We are living in a complex world and it is often not easy to distinguish “alternative facts” from the truth. In this post, I am giving you the statistical analog of a Swiss army knife that you could use with minimal effort to sort out false claims even on the back of an envelope (sometimes you might need a pocket calculator which should be no problem in the age of ubiquitous smartphones). The post is inspired by the excellent book “A Universal ‘Pocket’ Statistical Tool – Based on the Pearson Chi-Square Goodness of Fit Test” by Dr. Frederick Ruland.

The big idea behind the method is to find out whether something is actually the case due to some underlying effect – or just due to pure chance. Relevant questions like the following can be answered:

- Gambling: is that die fair or loaded?
- Business: is there an unusually large proportion of men in management positions?
- Politics: is there an unusually large proportion of Afro-Americans stopped and searched by police?
- Education: are there unusually large discrepancies in the scoring of essays between two teachers?
- Production: are the box weights unusually different from the target goal?

You may have noticed that the word “unusually” is used unusually often (no pun intended). With “unusual” we mean something happening with a probability of only 5% or less (for details again see From Coin Tosses to p-Hacking: Make Statistics Significant Again!).

To achieve this a very simple calculation is done:

- Square the difference of the observed value of one group with what would be the expected value of that group.
- Divide by the expected value of that group.
- Square the difference of the observed value of the other group with what would be the expected value of that group.
- Divide by the expected value of that group.
- Add both values.
- If the result is smaller than 3.84 the probability of the observed result happening just by chance is below 5% -> we are on to something!

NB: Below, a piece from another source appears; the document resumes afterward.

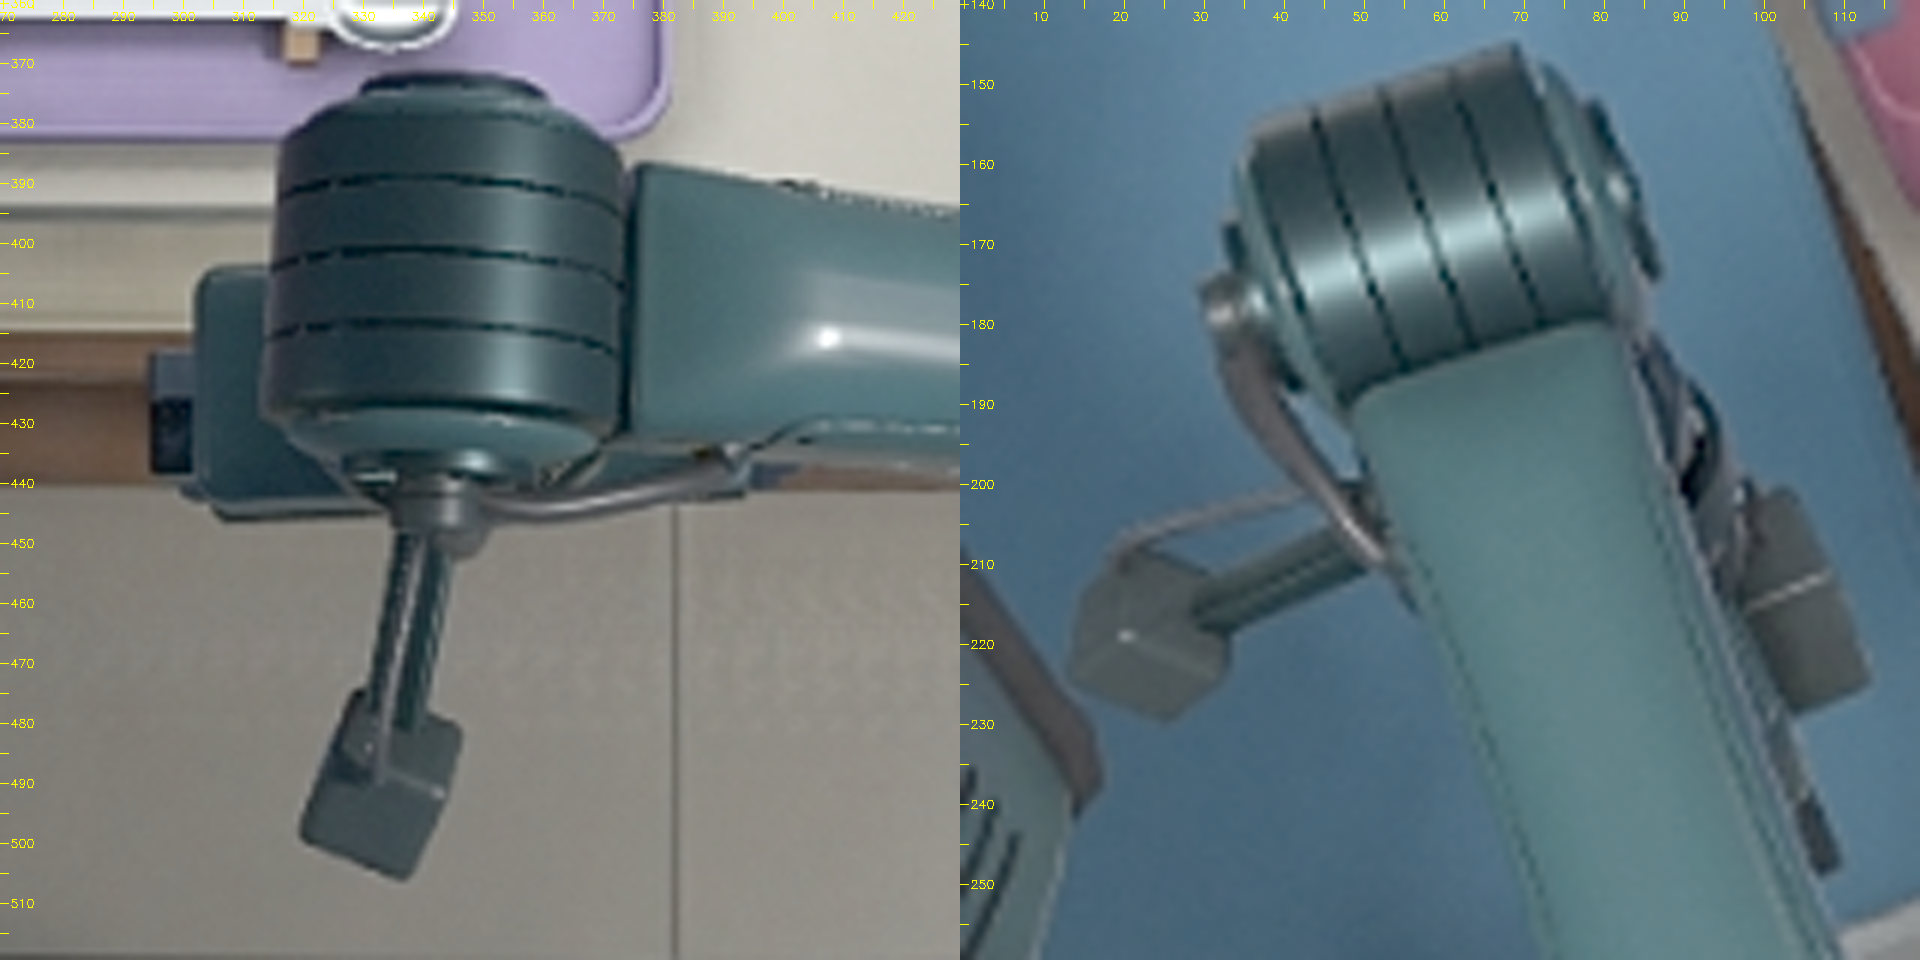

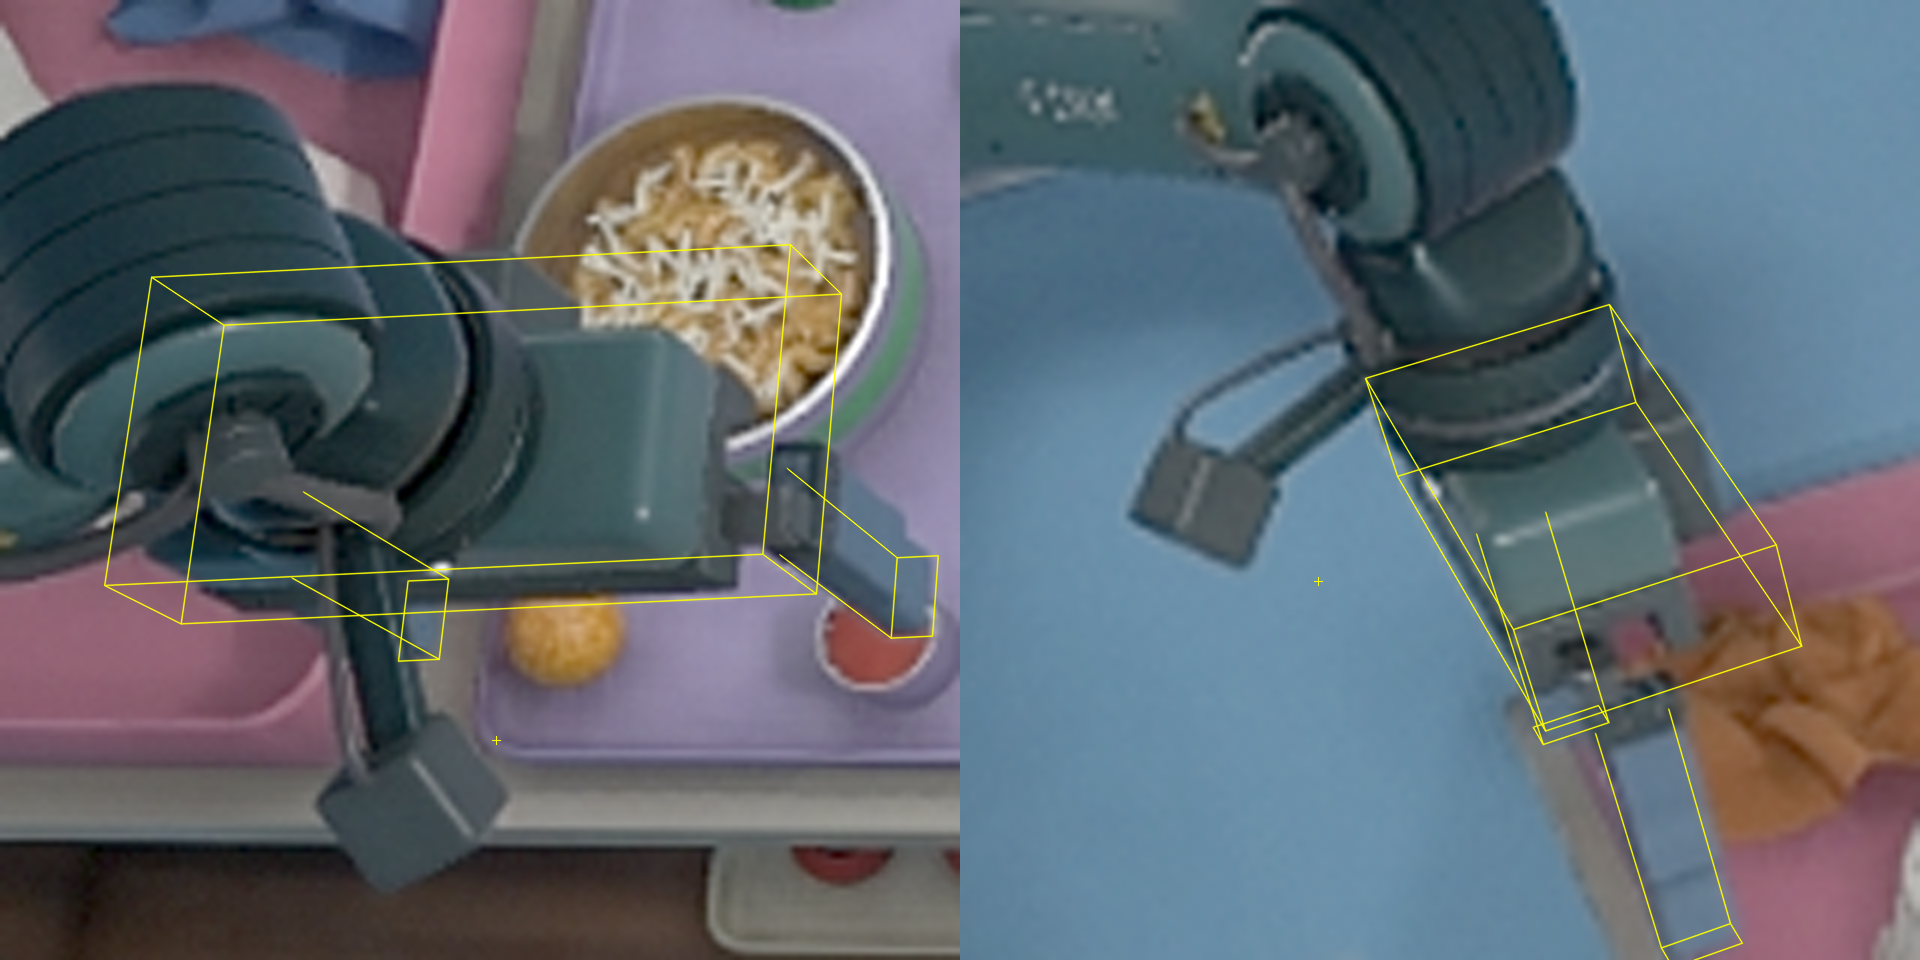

In the mentioned blog post we had the example of a coin being tossed ten times and showing nine times heads (and only one time tails). Let us repeat the calculation here:

- Observed number of heads = 9
- Expected number of heads = 5
- Observed number of tails = 1
- Expected number of tails = 5

Let us use R as a calculator:

(((9 - 5)^2) / 5) + (((1 - 5)^2) / 5) ## [1] 6.4

Because the result 6.4 is bigger than 3.84 we can say that the coin is unfair!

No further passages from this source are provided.